September 25, 2019: Seven African presidents - from Chad, Democratic Republic of Congo, Ghana, Guinea, Ethiopia and Lesotho, in addition to representatives of some 30 governments attended a meeting moderated by the African Development Bank (AfDB), on the sidelines of the ongoing UN General Assembly at the UN Headquarters.

In the two-hour meeting, the African heads of states and governments met to emphasise urgent collective action and the need for greater collaboration between the United Nations and the AfDB to fast-track Africa's development.

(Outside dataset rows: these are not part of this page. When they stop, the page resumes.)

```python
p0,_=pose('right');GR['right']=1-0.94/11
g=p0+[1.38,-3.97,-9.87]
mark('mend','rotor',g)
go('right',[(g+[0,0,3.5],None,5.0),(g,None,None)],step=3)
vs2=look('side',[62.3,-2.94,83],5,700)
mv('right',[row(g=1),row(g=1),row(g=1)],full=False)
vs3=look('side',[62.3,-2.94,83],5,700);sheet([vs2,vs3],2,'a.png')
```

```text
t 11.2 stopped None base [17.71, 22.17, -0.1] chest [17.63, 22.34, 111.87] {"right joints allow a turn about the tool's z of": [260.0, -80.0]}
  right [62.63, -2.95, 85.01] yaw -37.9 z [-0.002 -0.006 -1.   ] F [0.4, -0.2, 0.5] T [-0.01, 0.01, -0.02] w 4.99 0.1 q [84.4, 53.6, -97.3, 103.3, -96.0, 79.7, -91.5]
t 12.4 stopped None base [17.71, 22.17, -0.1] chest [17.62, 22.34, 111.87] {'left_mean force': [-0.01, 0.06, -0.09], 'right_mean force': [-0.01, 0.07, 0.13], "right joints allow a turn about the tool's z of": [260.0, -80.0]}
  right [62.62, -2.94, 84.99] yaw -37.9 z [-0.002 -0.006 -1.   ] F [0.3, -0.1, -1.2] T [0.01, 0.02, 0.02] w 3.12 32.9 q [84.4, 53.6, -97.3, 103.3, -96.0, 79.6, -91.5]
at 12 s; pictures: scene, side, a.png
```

The African Continental Free Trade Area, climate change in Africa, gender mainstreaming, promoting private sector investment, measures to utilise risk insurance to mitigate impact of natural disasters in Africa and appropriate security arrangements to support the Bank's operations in fragile states in on the continent were among the areas identified for potential collaboration.

Calling it a "the first of its kind" meeting, UN deputy secretary general Amina Mohammed underscored the strong convergence between the continent's 2030 Agenda for Sustainable Development, the United Nation's Sustainable Development Goals and the African Development Bank's High 5s. She said it was time to join forces to deliver.

"We are entering into the decade of action to deliver the SDGs%u2026The investment requirements are vast. The role of the African Development Bank is crucial%u2026to help de-risk investments and attract investment flows...Africa's premier institution needs much more support," she added.

The leaders called for additional resources to drive the urgent task of Africa's development.

The leaders spoke of what had worked in their countries - including mainstreaming development goals into national plans, scaling up initiatives, and the implications of harmonizing policies and strategic entry points for the implementation of development goals at national, regional and global levels.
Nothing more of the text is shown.